Hyper-g Priors for Generalized Linear Models

TL;DR

This paper introduces a flexible extension of Zellner's g-prior for generalized linear models, enabling efficient Bayesian inference and variable selection through novel hyperprior handling, Laplace approximation, and a tuning-free sampler.

Contribution

It extends g-priors to generalized linear models with flexible hyperprior choices, and develops fast inference methods including Laplace approximation and a tuning-free MCMC sampler.

Findings

Effective variable selection demonstrated on diabetes data

Flexible hyper-g prior framework enhances model adaptability

Fast inference methods improve computational feasibility

Abstract

We develop an extension of the classical Zellner's g-prior to generalized linear models. The prior on the hyperparameter g is handled in a flexible way, so that any continuous proper hyperprior f(g) can be used, giving rise to a large class of hyper-g priors.
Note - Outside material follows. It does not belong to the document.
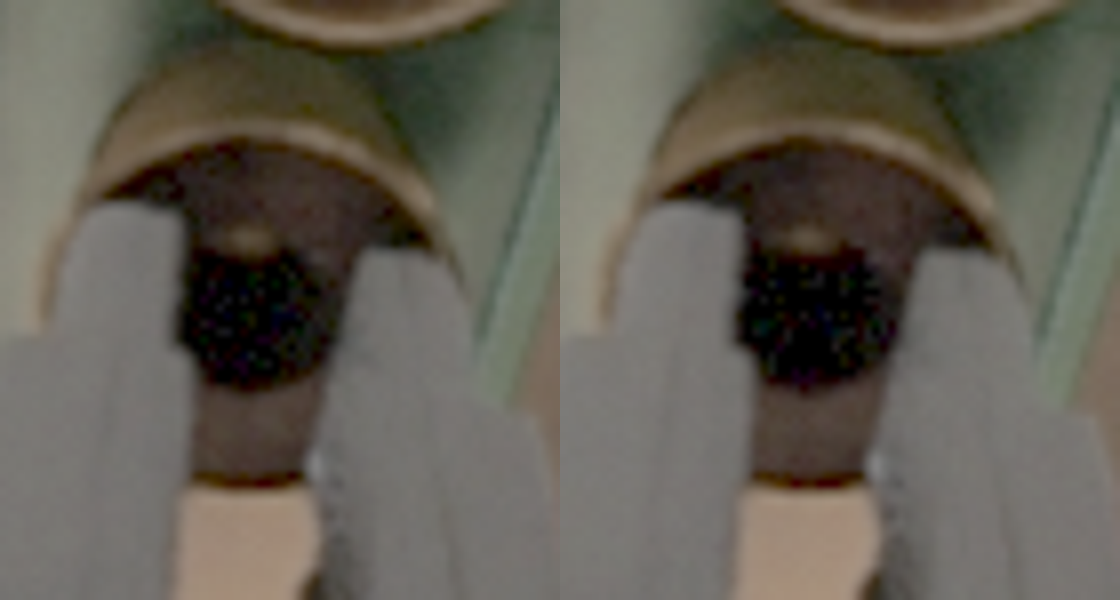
Connections with the literature are described in detail. A fast and accurate integrated Laplace approximation of the marginal likelihood makes inference in large model spaces feasible. For posterior parameter estimation we propose an efficient and tuning-free Metropolis-Hastings sampler. The methodology is illustrated with variable selection and automatic covariate transformation in the Pima Indians diabetes data set.